Janssen’s new single-tablet regimen, Symtuza, has been approved by the European Commission and has moved one step closer to approval by the U.S. Food and Drug Administration. To date, it is the only once-daily combination regimen that uses the protease inhibitor darunavir (Prezista) as the primary ingredient.
In addition to darunavir, Symtuza contains emtricitabine and tenofovir alafenamide (both reverse transcriptase inhibitors) as well as the booster cobicistat. This combination capitalizes on the high genetic barrier to resistance that darunavir offers while avoiding the negative kidney and bone density impacts of tenofovir disoproxil fumarate.
“A darunavir-based [regimen] represents a significant evolution in treatment options for HIV patients,” Jean-Michel Molina, a professor of infectious diseases at the University of Paris Diderot, France, and head of the infectious diseases department at the Saint-Louis Hospital in Paris, told reporters. “This is a true advancement in helping patients achieve an undetectable viral load and improving quality of life.”

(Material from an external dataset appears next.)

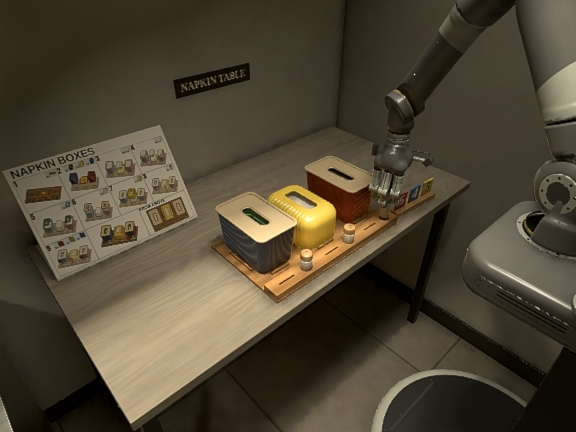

The EU commission’s decision was based on positive Phase 3 findings showing that those who switched to Symtuza remained virally suppressed. Those findings were reiterated at the 16th European AIDS Conference in Milan, Italy, where Chloe Orkin of the Royal London Hospital confirmed that research showed Symtuza is just as effective as another multi-pill combination in previously untreated people with HIV.
The study recruited 725 participants in Europe and North America, predominantly male (88 percent) and white (83 percent). After 48 weeks of treatment, 91.4 percent of those receiving Symtuza had viral loads below 50 copies/ml, compared to 88.4 percent of the control group. Virologic failure occurred in 4.4 percent of the Symtuza group compared to 3.3 percent of the control group. No participant experiencing virological rebound developed resistance to darunavir or tenofovir; but one developed resistance to emtricitabine.

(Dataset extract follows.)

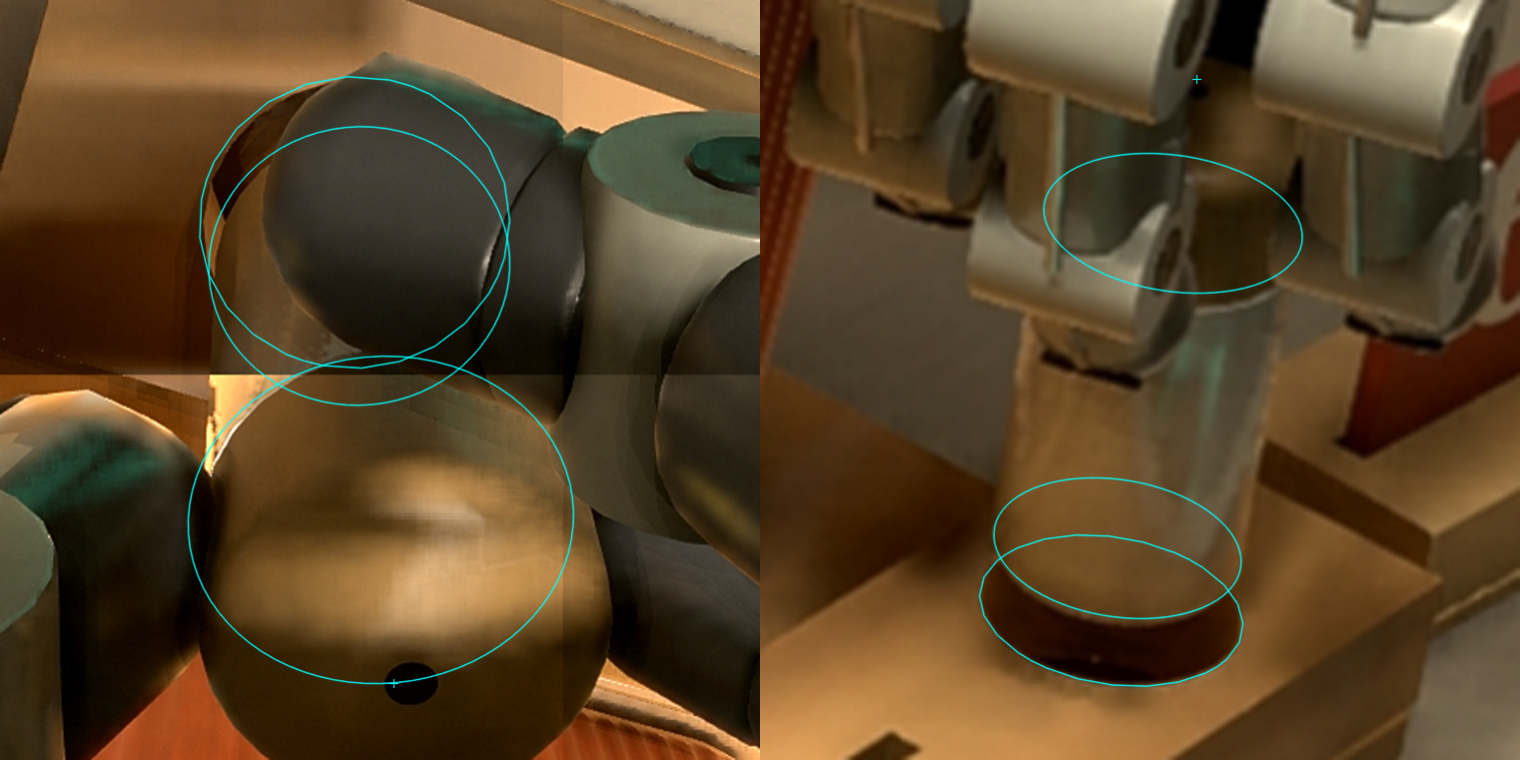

Discontinuations due to adverse reactions occurred less frequently in the Symtuza group (only 1.9 percent versus 4.4 percent in the control group) although the incidence of serious adverse events was similar in both groups. The most common adverse events were diarrhea, rash, and nausea.

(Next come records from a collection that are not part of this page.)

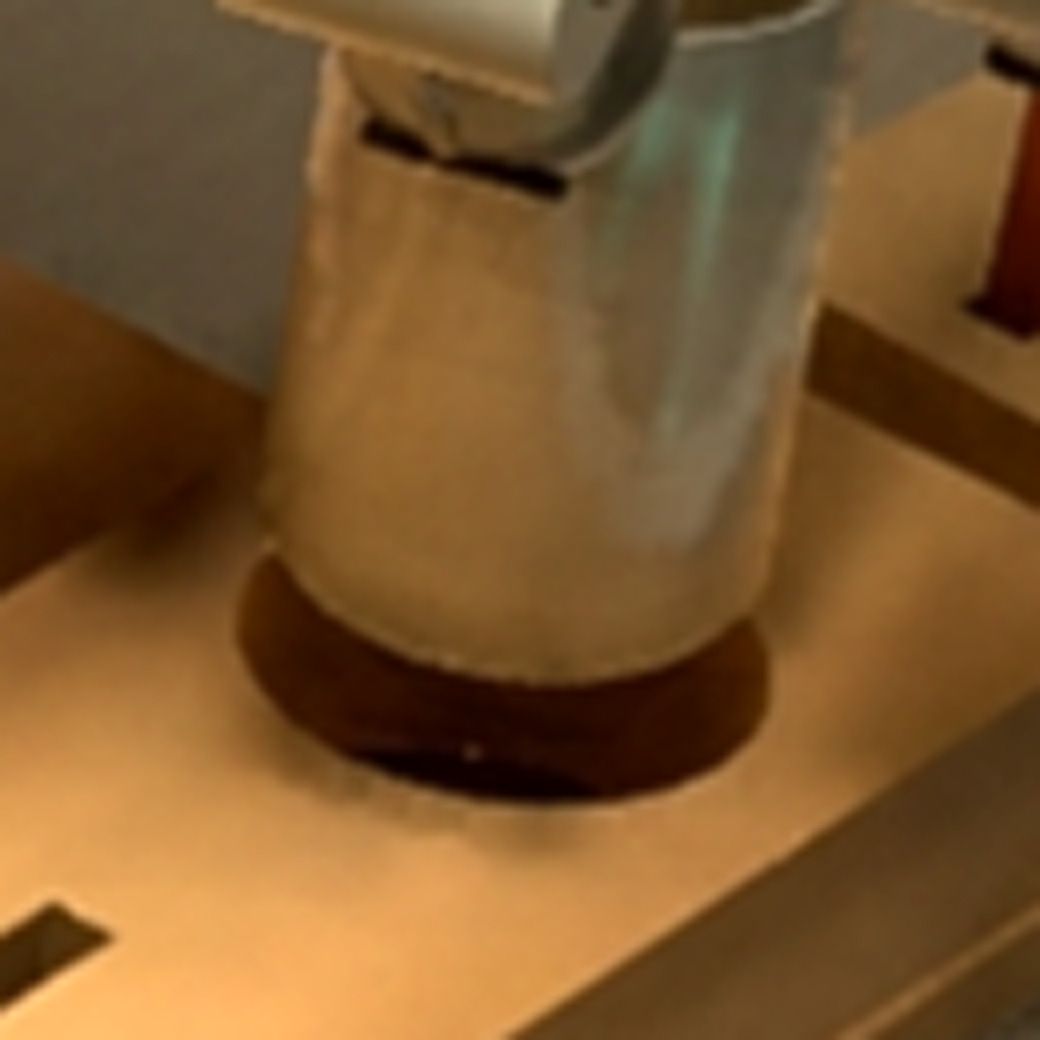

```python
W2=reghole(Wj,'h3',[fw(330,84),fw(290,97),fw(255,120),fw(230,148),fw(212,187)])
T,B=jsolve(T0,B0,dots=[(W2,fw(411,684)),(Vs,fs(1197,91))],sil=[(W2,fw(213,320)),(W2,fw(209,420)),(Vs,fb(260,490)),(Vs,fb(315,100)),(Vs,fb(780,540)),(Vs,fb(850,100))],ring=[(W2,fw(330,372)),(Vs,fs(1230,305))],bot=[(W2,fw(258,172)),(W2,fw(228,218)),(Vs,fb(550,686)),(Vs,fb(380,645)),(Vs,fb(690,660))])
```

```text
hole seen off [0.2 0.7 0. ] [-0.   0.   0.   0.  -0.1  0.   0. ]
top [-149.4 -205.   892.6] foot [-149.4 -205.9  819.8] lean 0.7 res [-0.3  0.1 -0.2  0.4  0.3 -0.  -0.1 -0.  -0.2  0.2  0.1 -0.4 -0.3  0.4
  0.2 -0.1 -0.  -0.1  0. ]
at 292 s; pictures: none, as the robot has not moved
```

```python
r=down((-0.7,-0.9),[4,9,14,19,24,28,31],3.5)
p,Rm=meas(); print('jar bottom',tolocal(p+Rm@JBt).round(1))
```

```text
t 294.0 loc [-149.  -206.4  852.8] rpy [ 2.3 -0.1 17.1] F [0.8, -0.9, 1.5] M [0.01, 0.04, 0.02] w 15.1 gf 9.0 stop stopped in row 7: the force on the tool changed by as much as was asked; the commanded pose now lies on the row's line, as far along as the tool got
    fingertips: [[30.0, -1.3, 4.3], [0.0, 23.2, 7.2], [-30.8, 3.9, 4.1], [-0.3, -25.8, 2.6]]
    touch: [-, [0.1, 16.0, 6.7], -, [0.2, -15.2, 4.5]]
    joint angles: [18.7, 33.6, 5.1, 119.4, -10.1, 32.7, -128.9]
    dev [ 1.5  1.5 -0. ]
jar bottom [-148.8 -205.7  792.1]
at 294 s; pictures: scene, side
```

With darunavir now available in a single pill combinatiom, more people will be able to reduce what Molina called “the pill burden,” giving HIV-positive people “greater freedom and flexibility, and through this we may also improve treatment adherence.”
Adherence is particularly important in reaching and maintaining undetectable viral loads as well as keeping drug resistance at bay. As of press time, an application for U.S. approval of Symtuza is currently with the FDA.